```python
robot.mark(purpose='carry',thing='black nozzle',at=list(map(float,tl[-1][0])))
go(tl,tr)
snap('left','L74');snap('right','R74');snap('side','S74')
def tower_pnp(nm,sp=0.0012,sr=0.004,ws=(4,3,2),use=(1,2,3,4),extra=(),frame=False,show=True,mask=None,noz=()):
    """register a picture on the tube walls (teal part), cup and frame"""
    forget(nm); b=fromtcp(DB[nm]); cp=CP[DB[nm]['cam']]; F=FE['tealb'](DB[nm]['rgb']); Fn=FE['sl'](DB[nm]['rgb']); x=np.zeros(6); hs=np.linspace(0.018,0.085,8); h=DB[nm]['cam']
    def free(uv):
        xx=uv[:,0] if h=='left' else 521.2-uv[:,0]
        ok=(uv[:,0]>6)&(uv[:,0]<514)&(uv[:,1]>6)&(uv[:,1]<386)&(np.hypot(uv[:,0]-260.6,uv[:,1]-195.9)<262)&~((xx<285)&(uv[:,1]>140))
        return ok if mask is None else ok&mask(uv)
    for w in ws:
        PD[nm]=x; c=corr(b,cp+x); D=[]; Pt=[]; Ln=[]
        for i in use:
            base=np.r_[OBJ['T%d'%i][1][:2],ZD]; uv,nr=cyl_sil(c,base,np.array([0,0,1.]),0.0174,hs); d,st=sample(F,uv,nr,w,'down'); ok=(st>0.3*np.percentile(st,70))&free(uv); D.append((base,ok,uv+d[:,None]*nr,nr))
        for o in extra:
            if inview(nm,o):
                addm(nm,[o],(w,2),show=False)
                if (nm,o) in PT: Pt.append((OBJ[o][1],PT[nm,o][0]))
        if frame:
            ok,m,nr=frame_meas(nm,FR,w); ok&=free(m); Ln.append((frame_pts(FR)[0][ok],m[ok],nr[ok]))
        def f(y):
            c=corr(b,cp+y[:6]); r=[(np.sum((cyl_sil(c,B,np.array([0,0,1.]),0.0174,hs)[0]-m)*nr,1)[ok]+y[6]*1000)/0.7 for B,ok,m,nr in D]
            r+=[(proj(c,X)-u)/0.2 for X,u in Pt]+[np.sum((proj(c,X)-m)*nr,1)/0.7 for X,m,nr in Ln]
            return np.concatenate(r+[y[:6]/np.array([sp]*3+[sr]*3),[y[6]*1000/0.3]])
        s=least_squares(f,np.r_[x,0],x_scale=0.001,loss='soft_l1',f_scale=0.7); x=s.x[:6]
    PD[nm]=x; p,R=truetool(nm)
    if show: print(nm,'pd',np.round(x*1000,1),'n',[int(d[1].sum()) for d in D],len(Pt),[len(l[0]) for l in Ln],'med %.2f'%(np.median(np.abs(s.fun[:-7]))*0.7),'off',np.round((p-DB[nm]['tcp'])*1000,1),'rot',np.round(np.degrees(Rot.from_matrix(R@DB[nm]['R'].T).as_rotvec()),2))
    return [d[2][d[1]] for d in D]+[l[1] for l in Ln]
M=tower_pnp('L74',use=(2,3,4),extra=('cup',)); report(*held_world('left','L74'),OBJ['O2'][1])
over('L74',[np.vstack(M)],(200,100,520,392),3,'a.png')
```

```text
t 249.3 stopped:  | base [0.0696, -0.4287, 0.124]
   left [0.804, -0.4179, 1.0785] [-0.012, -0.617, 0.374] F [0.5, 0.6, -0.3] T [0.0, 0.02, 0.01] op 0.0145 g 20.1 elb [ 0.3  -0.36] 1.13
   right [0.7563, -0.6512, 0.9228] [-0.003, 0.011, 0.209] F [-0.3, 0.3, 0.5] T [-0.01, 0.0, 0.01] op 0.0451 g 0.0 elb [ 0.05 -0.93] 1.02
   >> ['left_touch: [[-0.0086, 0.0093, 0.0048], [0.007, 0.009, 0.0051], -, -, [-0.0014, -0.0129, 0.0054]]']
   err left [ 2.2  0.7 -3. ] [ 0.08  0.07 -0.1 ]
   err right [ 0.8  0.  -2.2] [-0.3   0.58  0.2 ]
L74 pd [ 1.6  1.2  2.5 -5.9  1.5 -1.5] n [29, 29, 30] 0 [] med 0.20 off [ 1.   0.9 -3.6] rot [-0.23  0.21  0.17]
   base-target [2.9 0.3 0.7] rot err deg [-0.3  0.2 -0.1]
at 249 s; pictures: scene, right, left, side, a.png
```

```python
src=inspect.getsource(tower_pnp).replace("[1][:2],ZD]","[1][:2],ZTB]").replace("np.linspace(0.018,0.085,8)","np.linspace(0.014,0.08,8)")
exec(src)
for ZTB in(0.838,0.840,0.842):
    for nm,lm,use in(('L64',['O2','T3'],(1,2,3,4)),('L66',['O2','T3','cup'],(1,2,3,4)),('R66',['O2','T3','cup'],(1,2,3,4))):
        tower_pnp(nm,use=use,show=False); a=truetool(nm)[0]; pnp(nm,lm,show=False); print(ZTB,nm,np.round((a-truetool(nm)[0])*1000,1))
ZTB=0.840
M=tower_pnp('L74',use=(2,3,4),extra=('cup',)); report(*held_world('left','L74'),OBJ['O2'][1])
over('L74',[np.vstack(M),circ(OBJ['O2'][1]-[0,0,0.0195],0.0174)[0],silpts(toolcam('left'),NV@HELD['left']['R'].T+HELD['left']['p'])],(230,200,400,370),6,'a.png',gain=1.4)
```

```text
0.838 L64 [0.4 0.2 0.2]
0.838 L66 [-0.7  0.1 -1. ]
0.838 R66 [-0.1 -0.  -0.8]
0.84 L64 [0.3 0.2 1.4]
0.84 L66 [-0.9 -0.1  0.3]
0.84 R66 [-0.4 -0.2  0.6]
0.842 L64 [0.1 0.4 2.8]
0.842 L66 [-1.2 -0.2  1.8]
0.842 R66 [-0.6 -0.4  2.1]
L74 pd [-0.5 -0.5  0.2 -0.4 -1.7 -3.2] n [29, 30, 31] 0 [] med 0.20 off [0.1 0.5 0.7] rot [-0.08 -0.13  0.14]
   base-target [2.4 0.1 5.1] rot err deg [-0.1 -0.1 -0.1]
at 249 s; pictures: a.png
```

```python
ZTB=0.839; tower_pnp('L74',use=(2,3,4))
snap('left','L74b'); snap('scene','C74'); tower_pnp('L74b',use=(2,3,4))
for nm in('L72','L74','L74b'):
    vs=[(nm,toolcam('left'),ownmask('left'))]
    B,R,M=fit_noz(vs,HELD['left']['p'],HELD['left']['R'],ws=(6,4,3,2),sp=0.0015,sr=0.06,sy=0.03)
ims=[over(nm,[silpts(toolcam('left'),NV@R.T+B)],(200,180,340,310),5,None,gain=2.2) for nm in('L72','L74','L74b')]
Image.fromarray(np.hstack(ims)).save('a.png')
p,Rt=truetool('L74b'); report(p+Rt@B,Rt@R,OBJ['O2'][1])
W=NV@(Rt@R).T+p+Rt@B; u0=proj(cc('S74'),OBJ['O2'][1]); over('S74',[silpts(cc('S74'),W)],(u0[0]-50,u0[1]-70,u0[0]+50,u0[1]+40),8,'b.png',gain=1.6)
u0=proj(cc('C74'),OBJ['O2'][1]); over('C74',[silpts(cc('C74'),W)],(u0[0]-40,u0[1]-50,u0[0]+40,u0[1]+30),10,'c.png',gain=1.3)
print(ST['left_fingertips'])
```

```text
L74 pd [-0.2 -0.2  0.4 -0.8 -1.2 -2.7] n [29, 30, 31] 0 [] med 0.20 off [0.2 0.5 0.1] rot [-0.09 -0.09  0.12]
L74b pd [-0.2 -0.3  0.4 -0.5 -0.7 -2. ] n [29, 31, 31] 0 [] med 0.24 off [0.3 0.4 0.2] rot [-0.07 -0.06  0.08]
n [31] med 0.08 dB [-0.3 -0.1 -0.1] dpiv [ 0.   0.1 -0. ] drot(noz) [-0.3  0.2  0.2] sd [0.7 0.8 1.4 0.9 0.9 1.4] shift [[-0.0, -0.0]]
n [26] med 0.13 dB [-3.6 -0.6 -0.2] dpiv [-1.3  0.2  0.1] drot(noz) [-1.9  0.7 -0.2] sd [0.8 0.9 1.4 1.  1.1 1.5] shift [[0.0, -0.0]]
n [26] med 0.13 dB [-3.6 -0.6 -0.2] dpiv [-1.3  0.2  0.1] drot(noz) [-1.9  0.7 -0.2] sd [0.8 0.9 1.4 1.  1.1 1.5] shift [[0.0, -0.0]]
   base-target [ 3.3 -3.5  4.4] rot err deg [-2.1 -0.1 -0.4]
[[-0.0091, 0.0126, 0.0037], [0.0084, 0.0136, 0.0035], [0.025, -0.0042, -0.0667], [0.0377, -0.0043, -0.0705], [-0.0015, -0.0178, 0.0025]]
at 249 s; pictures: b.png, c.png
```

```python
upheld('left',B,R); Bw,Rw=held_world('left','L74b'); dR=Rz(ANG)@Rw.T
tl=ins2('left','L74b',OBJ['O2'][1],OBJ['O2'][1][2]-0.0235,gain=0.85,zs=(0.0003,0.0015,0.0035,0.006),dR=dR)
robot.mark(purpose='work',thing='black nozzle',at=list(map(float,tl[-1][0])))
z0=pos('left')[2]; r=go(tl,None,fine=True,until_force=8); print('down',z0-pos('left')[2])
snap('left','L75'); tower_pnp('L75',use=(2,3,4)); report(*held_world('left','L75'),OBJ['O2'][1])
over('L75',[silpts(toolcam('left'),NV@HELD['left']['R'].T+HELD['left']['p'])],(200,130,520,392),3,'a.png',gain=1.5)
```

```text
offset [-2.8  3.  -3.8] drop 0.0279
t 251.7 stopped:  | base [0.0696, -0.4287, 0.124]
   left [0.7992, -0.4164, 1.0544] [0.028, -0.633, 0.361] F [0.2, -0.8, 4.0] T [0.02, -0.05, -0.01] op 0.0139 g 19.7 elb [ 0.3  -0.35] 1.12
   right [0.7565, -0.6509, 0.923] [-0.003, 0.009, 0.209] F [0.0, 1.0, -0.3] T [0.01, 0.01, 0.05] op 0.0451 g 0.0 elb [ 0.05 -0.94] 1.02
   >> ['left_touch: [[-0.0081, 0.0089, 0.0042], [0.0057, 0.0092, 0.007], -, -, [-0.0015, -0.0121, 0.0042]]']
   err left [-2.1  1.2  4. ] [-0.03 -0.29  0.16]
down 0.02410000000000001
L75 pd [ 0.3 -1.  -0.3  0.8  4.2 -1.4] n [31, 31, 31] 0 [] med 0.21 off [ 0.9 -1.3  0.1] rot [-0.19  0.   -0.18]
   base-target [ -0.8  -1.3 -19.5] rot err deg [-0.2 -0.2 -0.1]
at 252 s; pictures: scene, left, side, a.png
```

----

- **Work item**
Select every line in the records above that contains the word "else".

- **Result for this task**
        xx=uv[:,0] if h=='left' else 521.2-uv[:,0]
        return ok if mask is None else ok&mask(uv)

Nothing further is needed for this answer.